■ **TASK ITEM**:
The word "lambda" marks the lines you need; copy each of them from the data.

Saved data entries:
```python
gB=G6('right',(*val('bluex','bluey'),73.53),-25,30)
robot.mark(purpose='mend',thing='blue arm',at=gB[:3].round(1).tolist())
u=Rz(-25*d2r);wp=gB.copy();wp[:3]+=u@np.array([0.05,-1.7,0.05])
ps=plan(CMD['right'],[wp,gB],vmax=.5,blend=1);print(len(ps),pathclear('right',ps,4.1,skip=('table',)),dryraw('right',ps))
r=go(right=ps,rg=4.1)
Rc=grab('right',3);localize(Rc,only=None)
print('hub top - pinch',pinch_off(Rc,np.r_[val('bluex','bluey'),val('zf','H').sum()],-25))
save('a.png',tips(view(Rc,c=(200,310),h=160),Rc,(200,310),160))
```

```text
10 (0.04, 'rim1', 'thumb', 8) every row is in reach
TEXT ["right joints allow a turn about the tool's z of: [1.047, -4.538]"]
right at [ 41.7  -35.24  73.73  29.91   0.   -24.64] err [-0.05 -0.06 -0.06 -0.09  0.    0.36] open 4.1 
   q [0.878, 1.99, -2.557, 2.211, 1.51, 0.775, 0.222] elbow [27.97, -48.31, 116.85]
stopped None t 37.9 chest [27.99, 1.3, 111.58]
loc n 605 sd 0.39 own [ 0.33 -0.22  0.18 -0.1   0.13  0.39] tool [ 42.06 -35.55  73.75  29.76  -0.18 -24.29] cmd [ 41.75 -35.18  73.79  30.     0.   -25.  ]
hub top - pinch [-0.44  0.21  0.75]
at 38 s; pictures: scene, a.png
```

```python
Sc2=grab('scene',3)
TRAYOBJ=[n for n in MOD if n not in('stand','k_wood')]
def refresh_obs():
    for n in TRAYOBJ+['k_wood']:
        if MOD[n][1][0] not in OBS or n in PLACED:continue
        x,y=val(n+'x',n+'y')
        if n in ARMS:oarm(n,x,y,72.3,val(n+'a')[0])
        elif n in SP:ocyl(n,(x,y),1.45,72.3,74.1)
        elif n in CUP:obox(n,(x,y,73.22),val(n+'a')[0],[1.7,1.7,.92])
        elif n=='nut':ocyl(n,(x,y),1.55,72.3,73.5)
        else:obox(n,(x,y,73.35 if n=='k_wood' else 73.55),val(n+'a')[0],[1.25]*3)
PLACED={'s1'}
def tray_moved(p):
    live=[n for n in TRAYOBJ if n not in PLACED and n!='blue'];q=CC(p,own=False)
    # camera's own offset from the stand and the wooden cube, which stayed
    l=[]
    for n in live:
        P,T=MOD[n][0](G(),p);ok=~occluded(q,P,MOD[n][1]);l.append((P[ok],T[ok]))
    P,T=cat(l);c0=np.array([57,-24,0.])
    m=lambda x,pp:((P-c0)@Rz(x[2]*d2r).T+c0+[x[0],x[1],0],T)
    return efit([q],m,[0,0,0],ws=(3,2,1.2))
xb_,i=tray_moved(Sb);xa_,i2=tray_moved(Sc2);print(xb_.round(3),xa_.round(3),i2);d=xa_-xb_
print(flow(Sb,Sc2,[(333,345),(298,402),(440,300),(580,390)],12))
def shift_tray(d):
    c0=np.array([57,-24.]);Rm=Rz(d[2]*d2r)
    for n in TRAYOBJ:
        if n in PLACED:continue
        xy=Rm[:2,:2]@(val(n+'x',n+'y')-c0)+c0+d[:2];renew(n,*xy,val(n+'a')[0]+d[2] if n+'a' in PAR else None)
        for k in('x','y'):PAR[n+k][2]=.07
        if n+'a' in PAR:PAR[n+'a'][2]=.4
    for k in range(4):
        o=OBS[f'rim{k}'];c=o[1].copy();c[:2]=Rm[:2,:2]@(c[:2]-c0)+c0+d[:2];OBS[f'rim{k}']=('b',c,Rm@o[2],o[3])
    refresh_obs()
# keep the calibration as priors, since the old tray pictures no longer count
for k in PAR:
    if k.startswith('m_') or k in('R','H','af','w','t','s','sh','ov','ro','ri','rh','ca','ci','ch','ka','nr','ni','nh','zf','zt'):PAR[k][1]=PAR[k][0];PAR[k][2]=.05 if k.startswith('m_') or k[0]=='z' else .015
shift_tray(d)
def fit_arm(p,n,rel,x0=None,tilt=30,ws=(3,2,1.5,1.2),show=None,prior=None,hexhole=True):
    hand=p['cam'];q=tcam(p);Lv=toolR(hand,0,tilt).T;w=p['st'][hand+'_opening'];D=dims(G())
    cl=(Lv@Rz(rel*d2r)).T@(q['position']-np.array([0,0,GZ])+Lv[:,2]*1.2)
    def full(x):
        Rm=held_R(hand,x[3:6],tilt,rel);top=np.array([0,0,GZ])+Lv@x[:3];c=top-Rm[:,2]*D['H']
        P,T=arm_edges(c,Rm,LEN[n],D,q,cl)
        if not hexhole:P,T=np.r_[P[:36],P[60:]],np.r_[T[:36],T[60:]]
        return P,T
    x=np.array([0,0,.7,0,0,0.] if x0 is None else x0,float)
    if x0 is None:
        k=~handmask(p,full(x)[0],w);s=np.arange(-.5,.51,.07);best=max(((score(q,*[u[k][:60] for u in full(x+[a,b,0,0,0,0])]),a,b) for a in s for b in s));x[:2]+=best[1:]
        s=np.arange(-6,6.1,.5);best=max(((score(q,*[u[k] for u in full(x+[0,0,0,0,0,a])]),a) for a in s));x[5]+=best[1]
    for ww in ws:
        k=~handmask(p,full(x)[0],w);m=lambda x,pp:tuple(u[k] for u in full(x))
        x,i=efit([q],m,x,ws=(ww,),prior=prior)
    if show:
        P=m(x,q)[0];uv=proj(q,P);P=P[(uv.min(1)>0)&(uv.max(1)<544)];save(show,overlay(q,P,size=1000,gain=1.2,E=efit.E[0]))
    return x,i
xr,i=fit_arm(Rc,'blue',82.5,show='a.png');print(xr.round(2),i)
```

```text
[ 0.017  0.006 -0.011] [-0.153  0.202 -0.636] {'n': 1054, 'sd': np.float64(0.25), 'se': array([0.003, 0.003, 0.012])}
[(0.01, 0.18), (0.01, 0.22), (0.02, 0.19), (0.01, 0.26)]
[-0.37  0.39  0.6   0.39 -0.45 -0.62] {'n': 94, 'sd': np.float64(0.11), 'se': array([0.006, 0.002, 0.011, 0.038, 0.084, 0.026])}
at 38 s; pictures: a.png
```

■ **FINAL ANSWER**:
    m=lambda x,pp:((P-c0)@Rz(x[2]*d2r).T+c0+[x[0],x[1],0],T)
        k=~handmask(p,full(x)[0],w);m=lambda x,pp:tuple(u[k] for u in full(x))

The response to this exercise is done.